Really!! You can never write a C project without blowing up your terminal a few times.

  1. Infinite Loops in Linear Probing: My hash_get function was literally just while (table->buckets[index] != EMPTY). I forgot to handle the edge case where the table gets completely full of nodes and tombstones but doesn’t contain the key. It wrapped around forever. I had to add a start_index tracker to break the loop if we scanned the whole array.

  2. Teardown Deadlocks: When writing the sharded_destroy cleanup function, I tried locking the mutexes while freeing the memory. Bad idea. You should never destroy a mutex while holding it, and destroy should assume all worker threads are already joined.

What I Learnt

I could feel the OS and HPC(High Performance Computing) course come in handy here. I was able to utilise a lot of what I had learnt in theory.

  • Sharding proved to me that just adding more threads at a problem doesn’t make it faster if your synchronization primitives are bottlenecking.

  • To benchmark the cache hit rate without introducing a new bottleneck, I had to use C11 stdatomic.h.
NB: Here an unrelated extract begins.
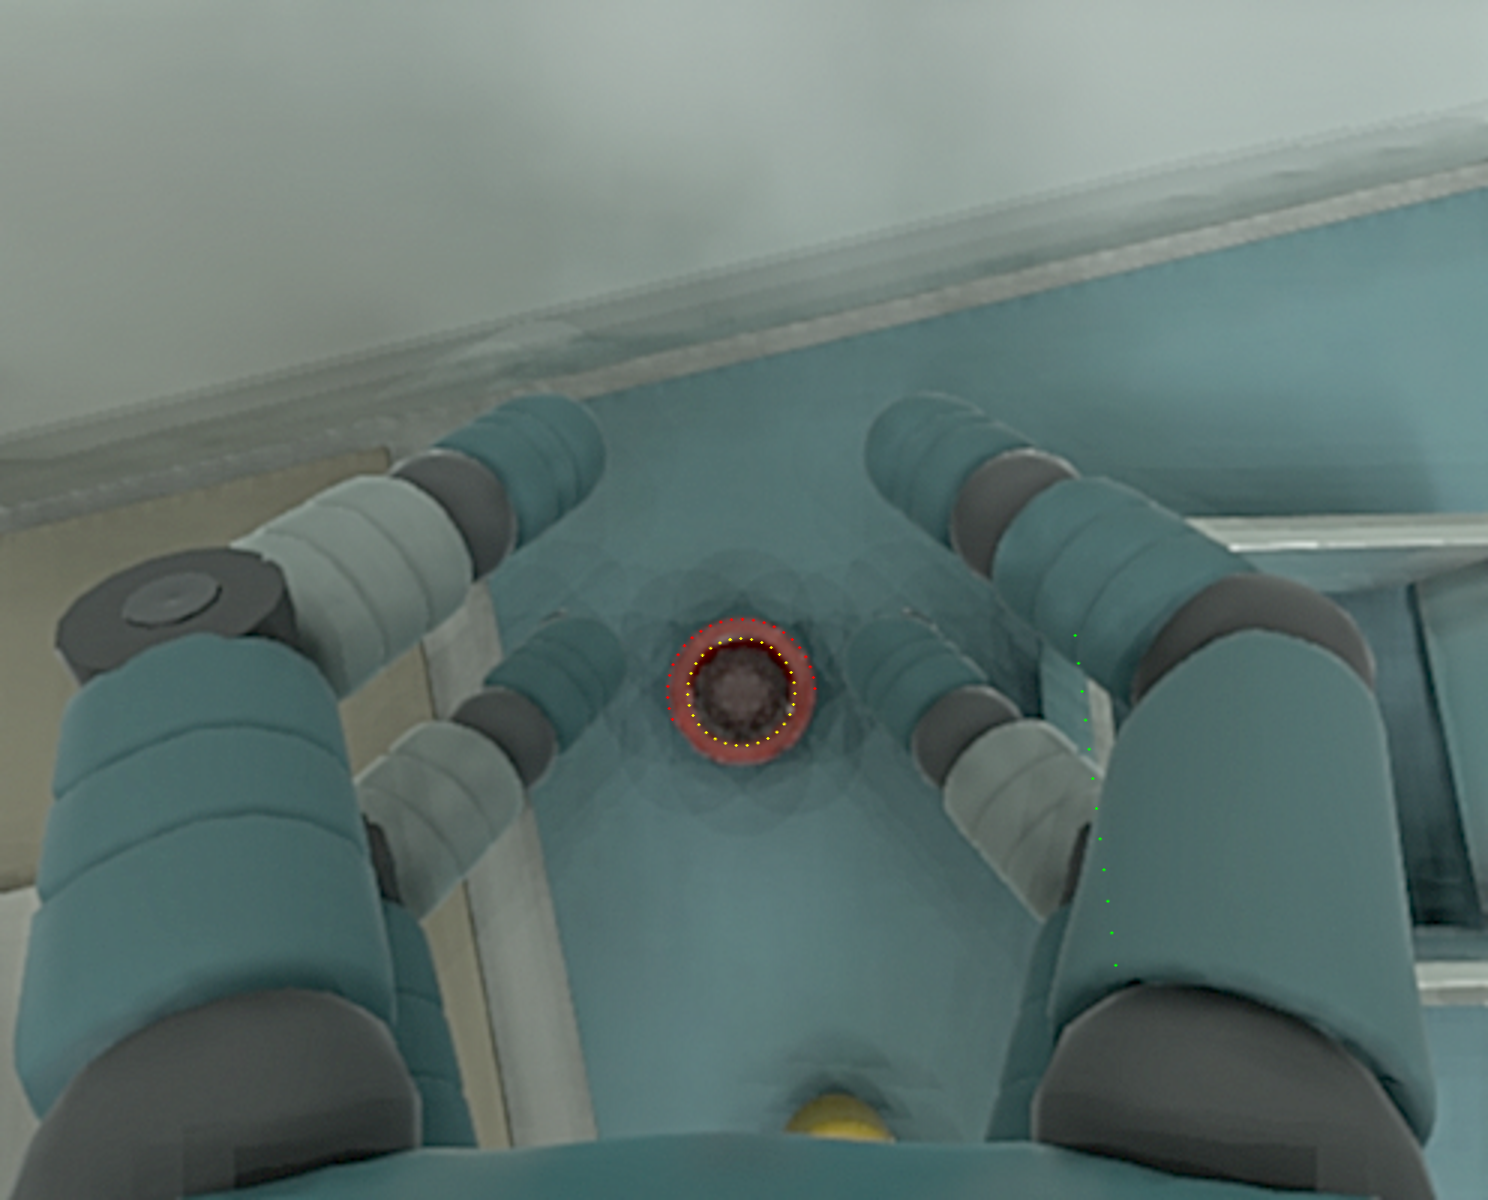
Using atomic_fetch_add_explicit with memory_order_relaxed let me track hits and misses across 8 threads simultaneously without a single mutex. This got me into reading more about stdatomic and understand then this again connect me back to some of the stuff I learnt in the OS course where we were trying to make some parts of the code atomic. This made it so muh more easier.

  • Choosing a pointer-based model (where the cache stores void* and the user owns the actual malloc’d payload) made the cache super fast, but forces the caller to be responsible about not freeing memory while it’s still cached.

  • I wrote a benchmarking script that blasts the cache with multiple threads doing 100,000 operations each (skewed 80/20 read-heavy). It processes over 6.4 million operations per second with zero memory leaks (verified by Valgrind). Learnt about tools like valgrind, although I did not go into depth with all these.

Conclusion

Phew! This was somewhat short project but there was a lot to learn and it was really fun getting to know the subtle details that go into making such systems.